= Sedona-Oak Creek Unified School District =

School district in Yavapai County, Arizona

The Sedona-Oak Creek Unified School District (SOCUSD) is a school district headquartered in Sedona, Arizona. It operates Sedona Red Rock High School as well as the West Sedona School, which serves students in grades K through 6.

The district includes portions of Yavapai and Coconino counties. It includes Sedona, as well as Village of Oak Creek (Big Park). It also includes Red Rock.

The formal name is Sedona-Oak Creek Joint Unified School District No. 9 of Yavapai and Coconino Counties.

==History==
In December 1990 a referendum involving voters in both Yavapai and Coconino counties was held on whether this district should be created. 2,321 of 2,509 voters approved creating this district, a result characterized by the Arizona Daily Sun as a "landslide". The district came into existence after June 30, 1991. The district included land formerly in the Flagstaff Unified School District, Cottonwood-Oak Creek Elementary School District, and Mingus Union High School District.

There had been a previous proposal submitted to the Arizona Legislature to create a bi-county school district in the area in the 1960s.

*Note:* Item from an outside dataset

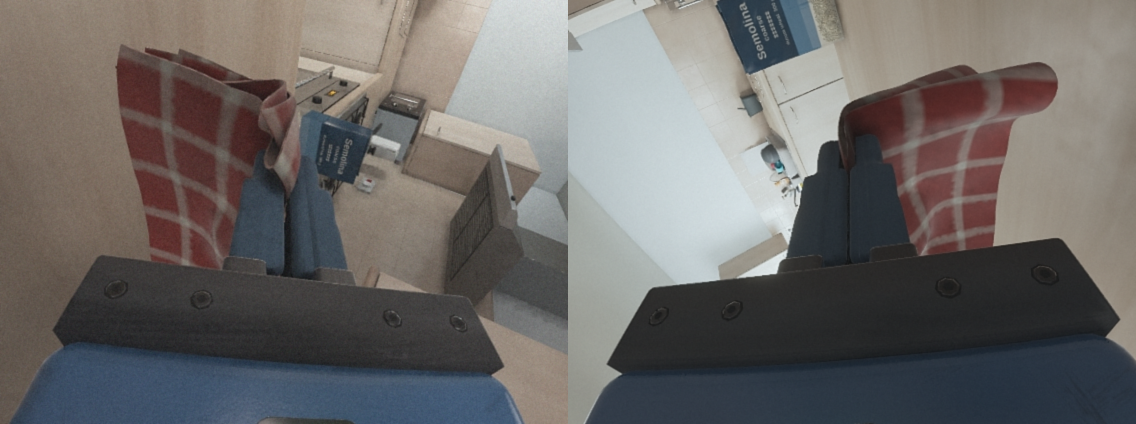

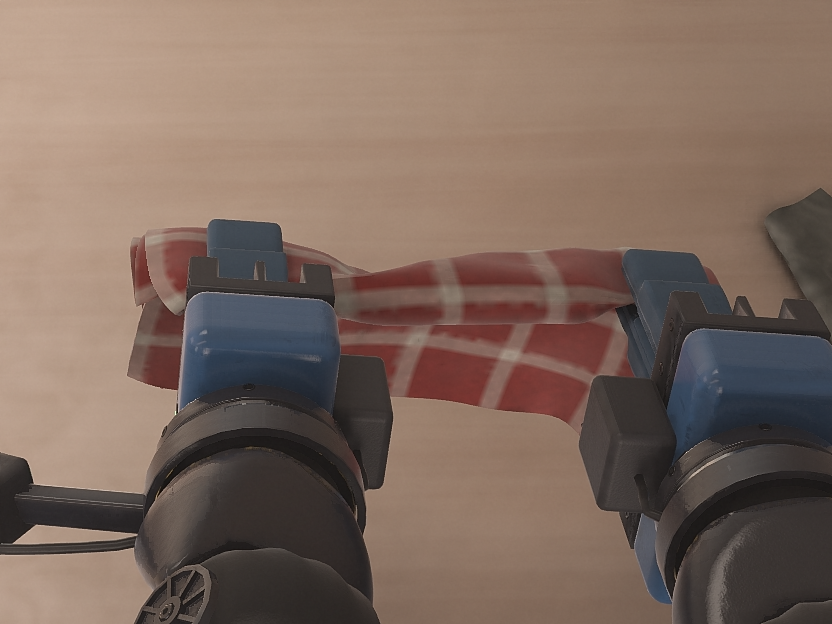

At the time the Sedona district formed, Sedona students continued to attend Flagstaff for high school. The majority of the territory of the district was created was in Yavapai County, along with most of the voting base, so Yavapai County became the district's county of jurisdiction.

==Schools==
- West Sedona School (K-6)
  - Flagstaff USD previously operated the elementary school in Sedona. The facility has a community swimming pool which opened in 1975. It was formerly a K-8 school. In 2008 many older buildings were replaced with new ones.
- Sedona Red Rock High School (7-12)
- Red Rock Academy (K-12, alternative)

It previously operated the K–8 school Big Park Community School, which opened in 1994. However, the school district voted in May 2020 to close the school due to budget deficit concerns. According to Randy Hawley, a member of the board of trustees, the district was having trouble having enough money to operate Big Park Community School, and the number of students had declined.